Tuesday, November 17, 2020

Covid19 vaccine(s)? Science?

"...It’s better to get a cancer diagnosis from a radiologist than from a Ouija Board. It’s better to learn about the age of the universe from an astrophysicist than from a Rabbi. The New England Journal of Medicine is a more reliable source about vaccines than the actress Jenny McCarthy. These preferences are not ideological. We’re not talking about Fox News versus The Nation. They are rational, because the methods of science are demonstrably superior at getting at truths about the natural world.

I don’t want to fetishize science. Sociologists and philosophers deserve a lot of credit in reminding us that scientific practice is permeated by groupthink, bias, and financial, political, and personal motivations. The physicist Richard Feynman once wrote that the essence of science was “bending over backwards to prove ourselves wrong.” But he was talking about the collective cultural activity of science, not scientists as individuals, most of whom prefer to be proven right, and who are highly biased to see the evidence in whatever light most favors their preferred theory.

But science as an institution behaves differently than particular scientists. Science establishes conditions where rational argument is able to flourish, where ideas can be tested against the world, and where individuals can work together to surpass their individual limitations. Science is not just one “faith community” among many. It has earned its epistemological stripes. And when the stakes are high, as they are with climate change and vaccines, we should appreciate its special status."

PAUL BLOOM

WHY should we trust science? Again, here's why.

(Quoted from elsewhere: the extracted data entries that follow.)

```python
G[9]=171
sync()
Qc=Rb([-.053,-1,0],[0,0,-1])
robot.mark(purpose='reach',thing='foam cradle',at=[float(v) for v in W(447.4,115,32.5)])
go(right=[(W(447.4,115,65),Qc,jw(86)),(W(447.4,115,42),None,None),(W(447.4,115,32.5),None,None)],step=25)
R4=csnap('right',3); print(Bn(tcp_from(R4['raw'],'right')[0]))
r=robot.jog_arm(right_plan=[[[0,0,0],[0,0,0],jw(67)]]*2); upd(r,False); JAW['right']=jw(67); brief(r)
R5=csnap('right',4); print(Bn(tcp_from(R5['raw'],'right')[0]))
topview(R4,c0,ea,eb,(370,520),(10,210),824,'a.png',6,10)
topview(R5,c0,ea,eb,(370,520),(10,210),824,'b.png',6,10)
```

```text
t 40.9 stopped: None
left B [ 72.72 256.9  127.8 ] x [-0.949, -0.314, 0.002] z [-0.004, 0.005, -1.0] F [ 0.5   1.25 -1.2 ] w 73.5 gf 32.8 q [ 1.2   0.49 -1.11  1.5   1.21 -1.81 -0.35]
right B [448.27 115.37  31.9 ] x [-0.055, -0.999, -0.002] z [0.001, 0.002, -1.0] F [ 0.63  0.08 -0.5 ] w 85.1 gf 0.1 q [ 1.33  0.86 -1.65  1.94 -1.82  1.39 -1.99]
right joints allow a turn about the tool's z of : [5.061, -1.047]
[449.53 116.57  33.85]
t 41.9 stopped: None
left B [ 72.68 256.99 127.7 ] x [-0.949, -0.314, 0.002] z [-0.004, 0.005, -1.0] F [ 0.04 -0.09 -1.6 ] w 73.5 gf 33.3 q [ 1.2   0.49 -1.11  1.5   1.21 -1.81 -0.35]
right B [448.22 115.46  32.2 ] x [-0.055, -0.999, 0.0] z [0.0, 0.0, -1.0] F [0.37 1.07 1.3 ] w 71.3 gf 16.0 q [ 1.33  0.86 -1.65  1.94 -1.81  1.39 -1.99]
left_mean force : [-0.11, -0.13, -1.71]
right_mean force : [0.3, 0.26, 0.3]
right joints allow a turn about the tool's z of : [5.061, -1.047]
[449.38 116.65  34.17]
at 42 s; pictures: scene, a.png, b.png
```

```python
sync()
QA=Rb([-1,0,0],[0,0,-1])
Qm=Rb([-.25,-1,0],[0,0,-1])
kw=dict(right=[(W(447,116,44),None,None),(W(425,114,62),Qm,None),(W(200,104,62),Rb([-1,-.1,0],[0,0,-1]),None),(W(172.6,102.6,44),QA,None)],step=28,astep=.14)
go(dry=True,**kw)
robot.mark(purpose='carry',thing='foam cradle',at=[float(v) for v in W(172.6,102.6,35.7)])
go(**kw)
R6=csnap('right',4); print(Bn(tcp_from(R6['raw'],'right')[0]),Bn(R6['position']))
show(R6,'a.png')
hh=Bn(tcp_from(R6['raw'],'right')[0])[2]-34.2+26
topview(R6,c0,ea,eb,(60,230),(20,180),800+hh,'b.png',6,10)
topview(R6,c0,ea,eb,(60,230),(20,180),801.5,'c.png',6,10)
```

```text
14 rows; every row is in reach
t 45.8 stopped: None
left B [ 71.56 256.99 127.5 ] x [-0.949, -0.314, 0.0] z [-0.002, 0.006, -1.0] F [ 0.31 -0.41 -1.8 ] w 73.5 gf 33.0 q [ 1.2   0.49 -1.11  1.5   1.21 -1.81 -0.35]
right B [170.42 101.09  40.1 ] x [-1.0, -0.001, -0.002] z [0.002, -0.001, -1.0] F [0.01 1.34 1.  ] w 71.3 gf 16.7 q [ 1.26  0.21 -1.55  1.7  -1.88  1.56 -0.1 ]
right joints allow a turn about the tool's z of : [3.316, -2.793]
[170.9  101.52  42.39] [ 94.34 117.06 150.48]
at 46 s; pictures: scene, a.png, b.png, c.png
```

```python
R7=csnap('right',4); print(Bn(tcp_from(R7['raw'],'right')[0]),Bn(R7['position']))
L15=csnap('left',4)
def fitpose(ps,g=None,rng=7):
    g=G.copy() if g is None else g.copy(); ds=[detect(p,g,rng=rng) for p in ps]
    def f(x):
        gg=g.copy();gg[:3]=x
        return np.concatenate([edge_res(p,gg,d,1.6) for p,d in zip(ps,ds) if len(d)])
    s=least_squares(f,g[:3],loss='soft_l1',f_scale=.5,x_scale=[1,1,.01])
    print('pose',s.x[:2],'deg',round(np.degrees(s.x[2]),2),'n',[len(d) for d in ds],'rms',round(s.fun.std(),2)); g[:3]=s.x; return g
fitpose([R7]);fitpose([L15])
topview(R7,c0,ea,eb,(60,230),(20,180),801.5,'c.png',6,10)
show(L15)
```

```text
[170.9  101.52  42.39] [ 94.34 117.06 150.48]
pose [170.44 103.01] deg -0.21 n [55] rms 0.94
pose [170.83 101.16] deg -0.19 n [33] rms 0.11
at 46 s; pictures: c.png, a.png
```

CURRENT US COVID19 VAX CONTENDERS

We'll see.

UPDATE: SCIENCE BASED MEDICINE WEIGHS IN
"...Both vaccines also have a good safety profile so far. They have the usual vaccine side effects such as irritation at the vaccine site, fatigue, fever, and aches. So far no serious adverse events that would doom the vaccine. The FDA wants at least two months of safety follow up for at least half of the subjects enrolled in each trial, and this will happen by the end of November. Then the FDA will review the data and consider granting an emergency use authorization (EUA). Final approval will come later after the trials are complete. This means the companies will be able to start manufacturing and distributing millions of doses by the end of the year. Significant vaccination of the general population will likely not happen until the Spring of 2021, with life returning to normal by the Winter of 2021 if all goes well."
Some good news for a change.



BTW, I just checked JHU, 2.2 million new US Covid cases in November thru the 17th.
 
US CURRENT COVID MORTALITY
 

Charitably, assume that perhaps 25,000 of those losses were inevitable even given an actual A+ federal response effort.